Тут только он рассмотрел ее: невысокого роста, тонкая, в длинном плаще с капюшоном, из-под которого пробивались темные волосы. Сразу бросились в глаза строго сжатые тонкие губы, узкий подбородок, сверкающие черные глаза. Ее лицо можно было назвать красивым, но проглядывалось во всем ее облике что-то чрезмерно строгое, даже сухое. И мелькала во взоре непонятная хитринка. Она была не стара, скорее всего, менее тридцати, но трудно было предположить, что в ней есть все, что бывает у молодости, что она способна улыбаться во весь рот, танцевать, до рассвета гулять с ребятами.
«Монашка, точно монашка! – подумал он. – Да и наряд какой-то монашеский. Может, монастырь где-то рядом?»
Увидели наконец ее и Пальчиков с Онучиным, подошли ближе.

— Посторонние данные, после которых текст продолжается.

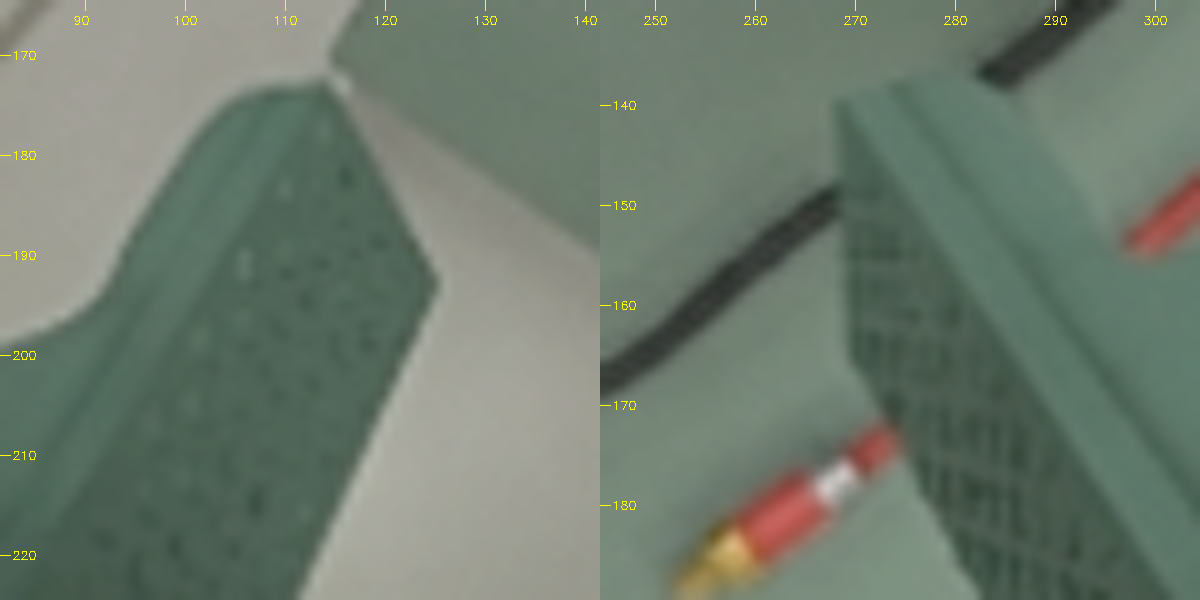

– Здорово, мать! – сказал Онучин. Он выглядел старше «матери» лет на пятнадцать.
Она поклонилась.
– Девушка, отсюда до поселка далеко? – спросил Пальчиков.

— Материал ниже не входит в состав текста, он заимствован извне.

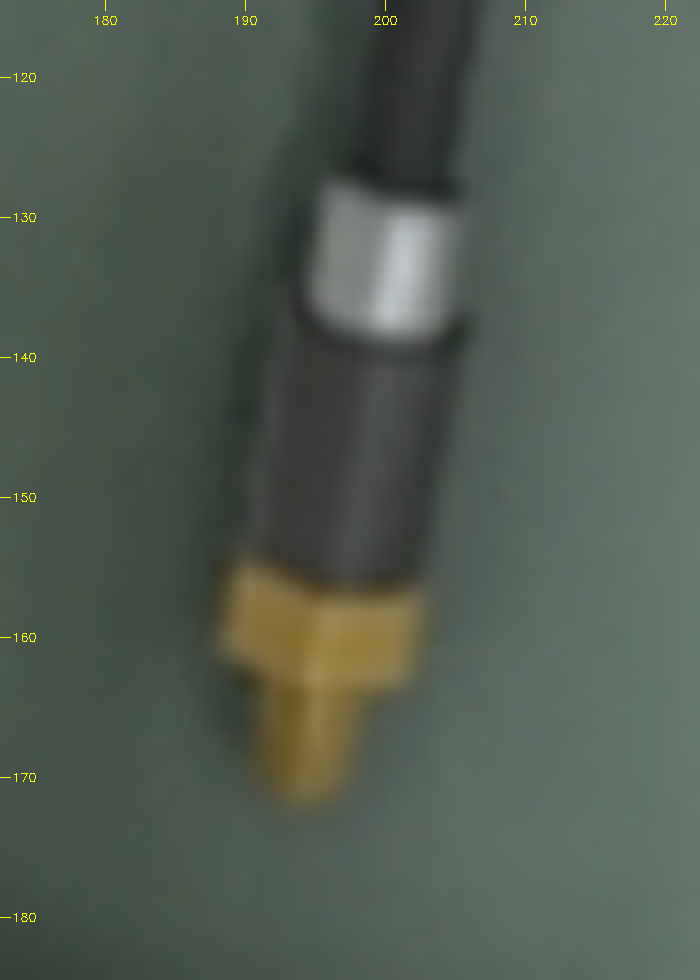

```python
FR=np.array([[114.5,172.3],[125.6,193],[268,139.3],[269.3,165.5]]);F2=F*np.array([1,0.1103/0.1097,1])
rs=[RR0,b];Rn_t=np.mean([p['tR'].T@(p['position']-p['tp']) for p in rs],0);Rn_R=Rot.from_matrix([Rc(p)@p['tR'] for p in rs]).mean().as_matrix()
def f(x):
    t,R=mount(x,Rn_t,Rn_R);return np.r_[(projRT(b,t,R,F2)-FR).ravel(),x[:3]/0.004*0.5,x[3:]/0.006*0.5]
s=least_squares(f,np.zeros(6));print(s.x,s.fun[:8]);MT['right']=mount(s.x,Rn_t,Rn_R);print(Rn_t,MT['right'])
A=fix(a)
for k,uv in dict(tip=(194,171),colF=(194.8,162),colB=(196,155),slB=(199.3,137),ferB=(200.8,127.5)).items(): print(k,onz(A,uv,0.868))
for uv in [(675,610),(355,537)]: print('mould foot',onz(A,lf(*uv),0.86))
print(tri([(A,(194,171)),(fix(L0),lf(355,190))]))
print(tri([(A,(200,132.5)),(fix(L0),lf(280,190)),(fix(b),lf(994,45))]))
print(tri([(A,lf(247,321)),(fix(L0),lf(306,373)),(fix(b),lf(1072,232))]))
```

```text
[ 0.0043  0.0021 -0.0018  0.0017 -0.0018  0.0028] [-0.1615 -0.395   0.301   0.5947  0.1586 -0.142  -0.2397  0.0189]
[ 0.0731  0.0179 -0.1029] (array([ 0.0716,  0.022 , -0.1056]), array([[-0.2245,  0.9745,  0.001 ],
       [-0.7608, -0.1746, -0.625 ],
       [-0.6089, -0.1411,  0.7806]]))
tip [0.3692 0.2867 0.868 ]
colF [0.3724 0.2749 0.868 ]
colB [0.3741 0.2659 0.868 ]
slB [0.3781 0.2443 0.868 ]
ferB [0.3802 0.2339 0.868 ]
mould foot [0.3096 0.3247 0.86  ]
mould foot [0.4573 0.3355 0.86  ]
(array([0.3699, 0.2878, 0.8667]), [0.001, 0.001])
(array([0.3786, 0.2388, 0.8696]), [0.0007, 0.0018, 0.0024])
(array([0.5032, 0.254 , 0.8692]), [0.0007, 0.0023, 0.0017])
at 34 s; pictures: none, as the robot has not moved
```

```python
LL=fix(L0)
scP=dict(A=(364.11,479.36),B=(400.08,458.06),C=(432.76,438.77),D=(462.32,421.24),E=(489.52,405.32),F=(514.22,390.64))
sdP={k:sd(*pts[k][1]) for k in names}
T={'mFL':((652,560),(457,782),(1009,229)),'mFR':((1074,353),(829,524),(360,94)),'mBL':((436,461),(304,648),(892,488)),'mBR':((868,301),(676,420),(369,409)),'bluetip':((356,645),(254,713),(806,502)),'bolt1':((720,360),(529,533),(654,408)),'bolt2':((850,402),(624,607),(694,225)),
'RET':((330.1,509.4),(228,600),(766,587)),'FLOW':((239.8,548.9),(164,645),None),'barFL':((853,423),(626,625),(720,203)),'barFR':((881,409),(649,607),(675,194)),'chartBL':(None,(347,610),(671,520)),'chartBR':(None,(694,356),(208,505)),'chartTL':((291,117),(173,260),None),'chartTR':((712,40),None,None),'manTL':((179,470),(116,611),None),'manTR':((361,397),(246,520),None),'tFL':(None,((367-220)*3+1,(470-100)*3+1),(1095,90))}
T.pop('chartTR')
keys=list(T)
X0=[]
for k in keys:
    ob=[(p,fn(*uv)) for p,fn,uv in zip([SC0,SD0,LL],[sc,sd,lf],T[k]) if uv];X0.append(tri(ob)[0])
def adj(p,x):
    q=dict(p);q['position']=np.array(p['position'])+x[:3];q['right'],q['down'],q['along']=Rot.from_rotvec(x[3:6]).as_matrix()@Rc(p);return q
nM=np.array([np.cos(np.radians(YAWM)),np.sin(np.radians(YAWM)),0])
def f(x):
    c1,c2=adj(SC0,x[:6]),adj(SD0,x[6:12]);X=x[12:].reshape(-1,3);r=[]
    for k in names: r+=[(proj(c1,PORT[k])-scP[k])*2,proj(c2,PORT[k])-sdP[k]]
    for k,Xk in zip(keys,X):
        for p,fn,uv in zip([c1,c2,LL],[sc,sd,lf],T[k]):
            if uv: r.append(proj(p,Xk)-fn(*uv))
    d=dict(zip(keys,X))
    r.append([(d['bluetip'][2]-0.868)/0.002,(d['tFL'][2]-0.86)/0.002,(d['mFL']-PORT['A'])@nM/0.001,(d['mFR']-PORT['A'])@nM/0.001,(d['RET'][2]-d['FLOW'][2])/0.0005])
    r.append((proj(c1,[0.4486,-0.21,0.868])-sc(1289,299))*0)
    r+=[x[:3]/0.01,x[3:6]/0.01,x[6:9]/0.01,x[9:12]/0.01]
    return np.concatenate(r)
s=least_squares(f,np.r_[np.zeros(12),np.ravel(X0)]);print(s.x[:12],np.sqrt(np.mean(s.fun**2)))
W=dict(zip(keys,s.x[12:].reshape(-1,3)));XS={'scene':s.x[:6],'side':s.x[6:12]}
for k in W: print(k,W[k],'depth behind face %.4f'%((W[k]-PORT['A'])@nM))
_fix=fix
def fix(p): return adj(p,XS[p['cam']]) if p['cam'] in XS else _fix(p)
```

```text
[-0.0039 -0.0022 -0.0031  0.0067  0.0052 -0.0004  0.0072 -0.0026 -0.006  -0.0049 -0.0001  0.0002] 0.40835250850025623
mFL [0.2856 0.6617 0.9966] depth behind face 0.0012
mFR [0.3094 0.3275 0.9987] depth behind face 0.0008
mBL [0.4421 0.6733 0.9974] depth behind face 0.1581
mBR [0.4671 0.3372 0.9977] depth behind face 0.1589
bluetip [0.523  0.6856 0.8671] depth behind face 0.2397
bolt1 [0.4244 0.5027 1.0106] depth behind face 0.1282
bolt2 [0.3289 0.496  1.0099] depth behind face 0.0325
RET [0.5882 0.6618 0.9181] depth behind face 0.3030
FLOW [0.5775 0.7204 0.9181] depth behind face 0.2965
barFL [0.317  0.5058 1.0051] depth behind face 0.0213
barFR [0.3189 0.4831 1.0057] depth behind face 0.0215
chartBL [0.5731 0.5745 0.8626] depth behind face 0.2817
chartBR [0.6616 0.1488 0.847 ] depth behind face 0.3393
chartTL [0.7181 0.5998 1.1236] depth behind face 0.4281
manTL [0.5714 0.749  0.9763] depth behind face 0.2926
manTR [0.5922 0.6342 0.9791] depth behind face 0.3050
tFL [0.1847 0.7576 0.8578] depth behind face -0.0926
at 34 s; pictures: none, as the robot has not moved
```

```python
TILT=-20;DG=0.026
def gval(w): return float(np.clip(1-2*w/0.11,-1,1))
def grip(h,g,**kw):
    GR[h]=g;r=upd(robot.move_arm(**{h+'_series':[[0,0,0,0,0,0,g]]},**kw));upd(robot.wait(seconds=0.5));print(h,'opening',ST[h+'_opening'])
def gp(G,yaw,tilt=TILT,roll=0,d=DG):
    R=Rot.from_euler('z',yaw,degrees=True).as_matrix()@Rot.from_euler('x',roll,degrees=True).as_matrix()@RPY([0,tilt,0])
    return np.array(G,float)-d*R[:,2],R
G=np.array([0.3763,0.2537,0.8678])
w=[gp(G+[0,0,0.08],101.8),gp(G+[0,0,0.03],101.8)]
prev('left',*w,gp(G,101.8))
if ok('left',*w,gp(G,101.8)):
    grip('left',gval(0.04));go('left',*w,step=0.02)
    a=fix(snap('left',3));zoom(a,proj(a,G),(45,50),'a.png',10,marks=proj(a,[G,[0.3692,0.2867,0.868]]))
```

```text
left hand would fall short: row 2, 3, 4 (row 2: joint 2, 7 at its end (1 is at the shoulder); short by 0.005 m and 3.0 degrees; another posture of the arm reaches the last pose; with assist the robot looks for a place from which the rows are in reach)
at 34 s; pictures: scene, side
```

– Поселков тут много, – ответила она, – Харкин, Кулагин, Гребенщиков… Вам какой? Или все-таки Медвежий городок?..
– Да, городок, – быстро сказал Треня.
Она едва заметно улыбнулась, спросила:
– Или Медвежий остров?..
– И остров тоже, – опять поторопился Треня.
– Не смейтесь надо мной, панове! И городок, и остров – перед вами, разве вам очи запорошило?..
Кладоискатели огляделись, Пальчиков даже вскарабкался на высоченный яр: домишки Кулагинского поселка были видны, но никакого острова, тем более городка не было и в помине.
– Подозрительная бабенка, – шепнул Пальчиков Онучину. – Что-то вынюхивает здесь. Чует мое сердце, не белье она сюда ходит полоскать.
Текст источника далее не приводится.